A sequel titled Rocky IV, was released in November 1985.

==Other media==
===Rocky statue in Philadelphia===

A bronze statue of Rocky was commissioned by Sylvester Stallone and created by A. Thomas Schomberg in 1981. Ultimately three statues were created, with the first placed on the top of the steps (known as the Rocky Steps) of the Philadelphia Museum of Art for the filming of Rocky III. After filming was complete, following a debate between the Art Museum and the City's Art Commission over whether the installed statue was considered "art" or a "movie prop", the city moved the statue to the Spectrum in South Philadelphia.

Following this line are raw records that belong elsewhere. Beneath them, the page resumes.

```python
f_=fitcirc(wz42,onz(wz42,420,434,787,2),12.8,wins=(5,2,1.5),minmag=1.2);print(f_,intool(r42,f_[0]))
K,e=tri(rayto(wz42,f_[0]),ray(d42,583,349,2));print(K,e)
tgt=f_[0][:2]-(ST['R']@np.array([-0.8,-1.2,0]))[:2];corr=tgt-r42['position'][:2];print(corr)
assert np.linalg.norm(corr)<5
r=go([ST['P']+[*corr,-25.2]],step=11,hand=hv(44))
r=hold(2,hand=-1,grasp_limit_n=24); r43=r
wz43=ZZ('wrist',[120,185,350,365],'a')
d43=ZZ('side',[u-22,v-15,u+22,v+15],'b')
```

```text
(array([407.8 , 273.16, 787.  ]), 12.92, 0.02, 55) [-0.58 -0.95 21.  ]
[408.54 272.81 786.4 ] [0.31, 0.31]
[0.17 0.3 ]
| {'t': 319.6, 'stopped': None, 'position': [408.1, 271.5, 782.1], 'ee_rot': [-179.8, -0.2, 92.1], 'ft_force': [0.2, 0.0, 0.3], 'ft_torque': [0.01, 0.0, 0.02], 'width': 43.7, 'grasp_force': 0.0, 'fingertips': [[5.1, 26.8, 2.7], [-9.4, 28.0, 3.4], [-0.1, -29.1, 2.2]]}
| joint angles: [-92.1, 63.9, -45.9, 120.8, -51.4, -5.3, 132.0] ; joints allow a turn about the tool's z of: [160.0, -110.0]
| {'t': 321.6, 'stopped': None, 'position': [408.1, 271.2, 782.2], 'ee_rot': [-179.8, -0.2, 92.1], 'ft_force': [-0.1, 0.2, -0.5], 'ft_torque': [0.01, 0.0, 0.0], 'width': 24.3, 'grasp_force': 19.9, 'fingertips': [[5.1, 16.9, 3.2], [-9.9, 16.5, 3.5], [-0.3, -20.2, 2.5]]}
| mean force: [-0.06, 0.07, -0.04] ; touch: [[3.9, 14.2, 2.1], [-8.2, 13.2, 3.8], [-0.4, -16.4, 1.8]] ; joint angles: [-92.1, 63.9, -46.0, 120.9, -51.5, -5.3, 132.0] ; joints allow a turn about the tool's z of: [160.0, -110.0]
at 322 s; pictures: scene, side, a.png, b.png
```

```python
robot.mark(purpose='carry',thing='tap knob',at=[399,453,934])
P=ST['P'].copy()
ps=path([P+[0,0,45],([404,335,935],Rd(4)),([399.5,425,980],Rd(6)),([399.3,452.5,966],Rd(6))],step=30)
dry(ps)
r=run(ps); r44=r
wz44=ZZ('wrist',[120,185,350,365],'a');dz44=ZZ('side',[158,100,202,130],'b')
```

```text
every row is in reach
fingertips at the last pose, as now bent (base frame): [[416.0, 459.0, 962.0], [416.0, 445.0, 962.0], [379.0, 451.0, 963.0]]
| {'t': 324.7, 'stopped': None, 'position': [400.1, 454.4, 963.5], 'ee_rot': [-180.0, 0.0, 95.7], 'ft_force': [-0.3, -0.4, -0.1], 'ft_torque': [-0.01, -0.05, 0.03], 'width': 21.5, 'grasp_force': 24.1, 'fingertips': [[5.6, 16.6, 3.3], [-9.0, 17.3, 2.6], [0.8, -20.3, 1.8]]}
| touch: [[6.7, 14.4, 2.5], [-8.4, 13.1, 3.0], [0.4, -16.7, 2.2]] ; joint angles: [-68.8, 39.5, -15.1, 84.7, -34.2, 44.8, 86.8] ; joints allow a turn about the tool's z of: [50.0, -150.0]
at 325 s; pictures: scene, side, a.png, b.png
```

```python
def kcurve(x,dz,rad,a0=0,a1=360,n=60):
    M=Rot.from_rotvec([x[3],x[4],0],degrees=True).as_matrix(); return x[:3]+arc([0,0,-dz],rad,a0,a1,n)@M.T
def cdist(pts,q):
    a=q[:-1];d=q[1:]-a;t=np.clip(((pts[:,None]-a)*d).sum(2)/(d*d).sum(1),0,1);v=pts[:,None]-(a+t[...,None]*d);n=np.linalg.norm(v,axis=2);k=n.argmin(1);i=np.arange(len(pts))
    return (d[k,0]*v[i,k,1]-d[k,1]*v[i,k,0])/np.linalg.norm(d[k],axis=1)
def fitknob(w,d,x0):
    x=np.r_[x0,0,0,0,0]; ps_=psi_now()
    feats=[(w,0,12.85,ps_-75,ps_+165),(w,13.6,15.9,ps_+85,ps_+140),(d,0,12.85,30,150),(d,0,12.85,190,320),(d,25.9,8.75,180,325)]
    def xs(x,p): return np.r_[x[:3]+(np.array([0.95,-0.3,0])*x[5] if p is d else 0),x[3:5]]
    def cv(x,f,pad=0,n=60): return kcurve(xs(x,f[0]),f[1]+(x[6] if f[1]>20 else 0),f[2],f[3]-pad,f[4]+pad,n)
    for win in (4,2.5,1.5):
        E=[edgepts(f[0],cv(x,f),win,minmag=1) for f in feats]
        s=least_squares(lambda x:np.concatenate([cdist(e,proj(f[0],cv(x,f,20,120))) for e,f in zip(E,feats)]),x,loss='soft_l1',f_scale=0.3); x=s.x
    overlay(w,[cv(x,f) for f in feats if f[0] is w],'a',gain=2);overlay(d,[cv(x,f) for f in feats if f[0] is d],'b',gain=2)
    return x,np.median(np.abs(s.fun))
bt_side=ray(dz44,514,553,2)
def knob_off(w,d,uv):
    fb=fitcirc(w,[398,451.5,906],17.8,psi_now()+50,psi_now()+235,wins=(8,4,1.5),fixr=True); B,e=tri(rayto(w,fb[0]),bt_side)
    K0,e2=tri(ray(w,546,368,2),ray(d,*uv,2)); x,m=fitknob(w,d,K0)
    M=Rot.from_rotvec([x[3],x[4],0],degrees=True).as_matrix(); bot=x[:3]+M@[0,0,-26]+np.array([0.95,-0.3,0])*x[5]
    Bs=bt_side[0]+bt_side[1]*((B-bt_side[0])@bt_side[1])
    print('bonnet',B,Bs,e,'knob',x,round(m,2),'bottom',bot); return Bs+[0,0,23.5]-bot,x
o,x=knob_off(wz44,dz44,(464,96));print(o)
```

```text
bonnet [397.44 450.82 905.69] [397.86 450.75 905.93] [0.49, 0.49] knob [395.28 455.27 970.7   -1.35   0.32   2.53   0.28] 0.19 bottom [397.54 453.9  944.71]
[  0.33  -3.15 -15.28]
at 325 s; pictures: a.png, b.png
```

In 2006, the statue was returned to the Art Museum, this time placed at the bottom of the Rocky Steps in celebration of the film Rocky Balboa. The second statue, owned by Sylvester Stallone, was temporarily installed atop the steps in 2024 for the inaugural Rockyfest celebration; it was later permanently replaced by the first statue in 2026. The third statue was installed at Terminal West A at Philadelphia International Airport.

A similar statue is located in Žitište, Serbia.

===Novelization===
A novelization by Robert E. Hoban was published by Ballantine Books in 1982.

===Video games===

A video game based on the film was released in 1983, titled Rocky Super Action Boxing, designed by Coleco and released for ColecoVision. Players can play as either Rocky Balboa or Clubber Lang either against the computer in a one-player game, or against each other in a "Head to Head" two-player mode. In 1987, Rocky, based on the first four Rocky films, was released. In 2002, Rocky was released, based on the first five Rocky films. In 2004, Rocky Legends, based on the first four Rocky films, was released.